Treating data as a source also helps us think about how we need to take care with it – how not to ask leading questions, how not to get it to say things it doesn’t mean. (On the other hand, some folk will undoubtedly force the data to say things it never intended to say…
“If you torture the data enough, nature will always confess” [Ronald Coase]
[Disclaimer: I started looking at some medical data for Haymarket.]
3 thoughts on “So You Want to be a Data Journalist? Current Opportunities”
Thanks for the great post, it really helped me to better formulate some concerns about the directions in which data journalism seems to be developing. I totally agree with the idea that the shift in treatng data by the media is needed. The thing is that I can’t see any particular reason of why it should happen. When it comes to the areas where data analysis is essential, like business or science, treating data properly is a key thing, otherwise there is no point in such analysis. But with data driven journalism the responsibility balance and general motivation seem to be very different from business and science, just because the tasks and objectives are different. I do hope that after a while data will be integrated in the list of routine journalism sources, but there might be a chance that we will end up seeing the movement split into two parts, one of which will be simply good journalism that uses data because they are available and the other will be ‘data journalism’ trying to attract the audience with the help of fancy, but meaningless (if not misleading) visualisations.

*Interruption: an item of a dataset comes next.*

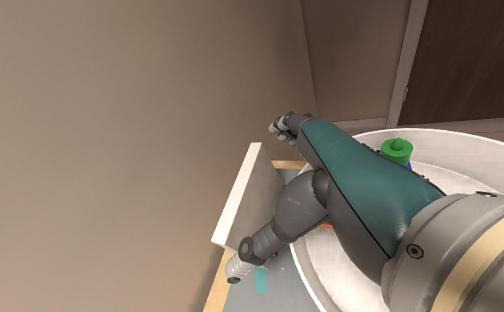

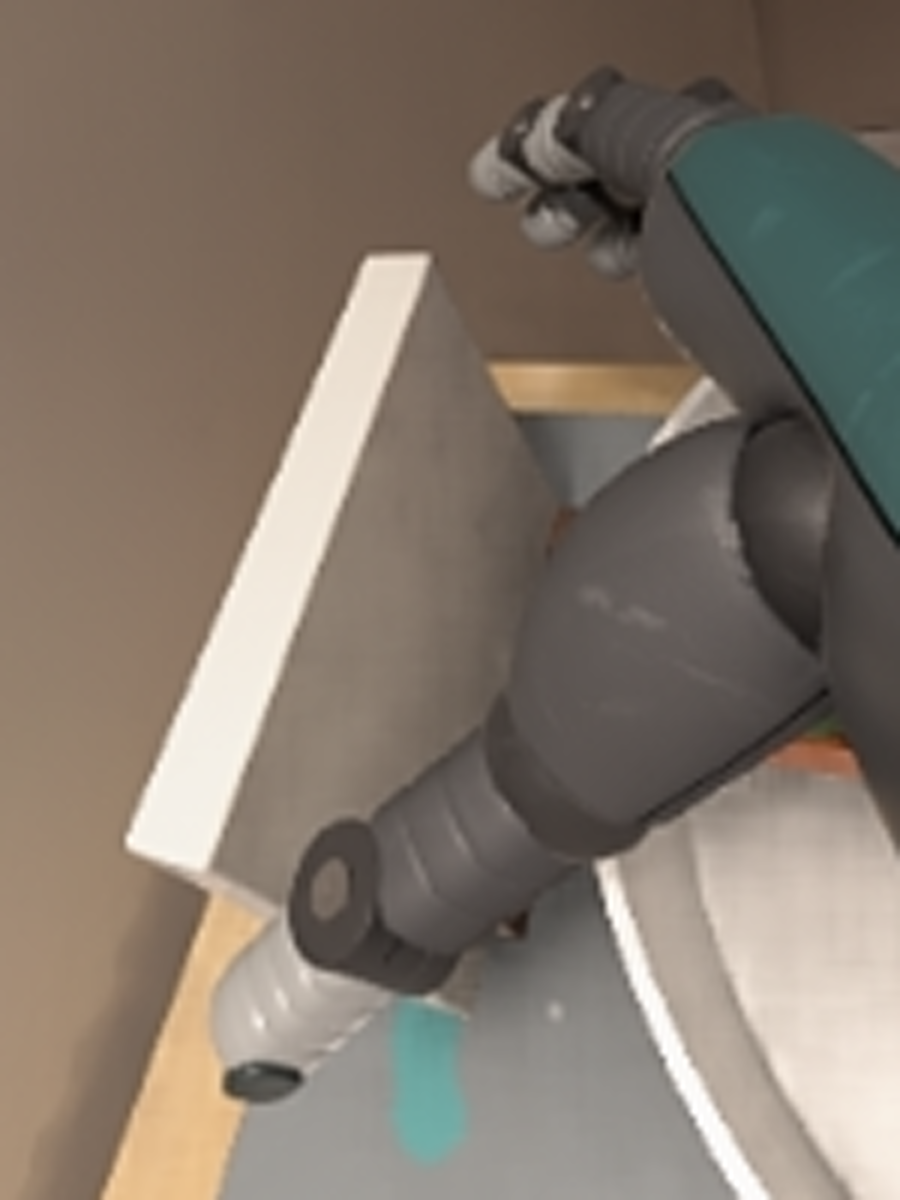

Hi Anna – thanks for the comment. For me, the availability of datasets and tools to process data makes the role of data-as-source just an extension of the ideas of what I guess has traditionally been called computer assisted reporting. There’s also “database journalism”, which I guess we’ll see more of as more data-to-text services such as those produced by Narrative Science take off. (Interactives are another take on this .) Finally, there’s the ‘data graphics’ bit, where a data-based illustration is used to complement a text.
I guess one of the things that concerns me is the extent to which folk actually engage with “reading” a chart?
Tony, thanks for providing this brief classification. The question of how many people really do read charts (and in how many cases they come to absolutely wrong conclusions if they do) is very interesting indeed, so after reading your post I’ve been for quite a while actually trying to imagine how it possibly could be checked or measured. No luck so far. But the question seems important regarding the proportion of using graphics. Personally, I wasn’t good at reading infographics before I started learning how to work with data, so I had to specially train myself to read it.